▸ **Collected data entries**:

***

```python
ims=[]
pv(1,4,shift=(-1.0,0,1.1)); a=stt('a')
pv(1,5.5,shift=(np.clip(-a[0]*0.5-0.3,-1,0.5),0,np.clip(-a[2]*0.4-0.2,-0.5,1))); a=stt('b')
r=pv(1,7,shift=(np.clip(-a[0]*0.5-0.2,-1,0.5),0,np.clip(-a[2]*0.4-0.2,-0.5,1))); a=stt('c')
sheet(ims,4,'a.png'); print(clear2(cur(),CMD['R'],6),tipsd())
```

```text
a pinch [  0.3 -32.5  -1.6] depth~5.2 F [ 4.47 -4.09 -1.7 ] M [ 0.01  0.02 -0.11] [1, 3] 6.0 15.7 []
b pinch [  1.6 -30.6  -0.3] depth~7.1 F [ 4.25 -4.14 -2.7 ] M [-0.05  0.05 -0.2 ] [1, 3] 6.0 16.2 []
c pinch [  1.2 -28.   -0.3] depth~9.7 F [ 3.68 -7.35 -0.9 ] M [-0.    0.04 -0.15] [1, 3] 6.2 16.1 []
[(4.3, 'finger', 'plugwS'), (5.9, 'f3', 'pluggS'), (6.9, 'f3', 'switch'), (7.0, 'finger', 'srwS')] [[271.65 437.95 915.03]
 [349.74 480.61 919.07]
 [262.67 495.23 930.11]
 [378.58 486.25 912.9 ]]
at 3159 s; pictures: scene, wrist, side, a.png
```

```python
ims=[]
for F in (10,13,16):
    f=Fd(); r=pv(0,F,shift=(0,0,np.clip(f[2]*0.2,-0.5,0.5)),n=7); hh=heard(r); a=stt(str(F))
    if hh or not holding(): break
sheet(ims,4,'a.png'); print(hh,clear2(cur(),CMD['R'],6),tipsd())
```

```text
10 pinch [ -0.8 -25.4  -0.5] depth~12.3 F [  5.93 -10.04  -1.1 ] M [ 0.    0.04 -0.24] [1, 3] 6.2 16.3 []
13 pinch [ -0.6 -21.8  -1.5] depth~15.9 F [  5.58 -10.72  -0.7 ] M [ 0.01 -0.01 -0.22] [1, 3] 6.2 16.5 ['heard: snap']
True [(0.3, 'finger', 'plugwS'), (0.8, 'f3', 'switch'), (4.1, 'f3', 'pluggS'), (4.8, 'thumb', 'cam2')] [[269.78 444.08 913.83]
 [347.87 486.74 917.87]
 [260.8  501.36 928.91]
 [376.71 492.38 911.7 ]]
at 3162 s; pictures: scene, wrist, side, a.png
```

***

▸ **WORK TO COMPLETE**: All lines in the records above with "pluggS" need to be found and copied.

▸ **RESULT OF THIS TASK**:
[(4.3, 'finger', 'plugwS'), (5.9, 'f3', 'pluggS'), (6.9, 'f3', 'switch'), (7.0, 'finger', 'srwS')] [[271.65 437.95 915.03]
True [(0.3, 'finger', 'plugwS'), (0.8, 'f3', 'switch'), (4.1, 'f3', 'pluggS'), (4.8, 'thumb', 'cam2')] [[269.78 444.08 913.83]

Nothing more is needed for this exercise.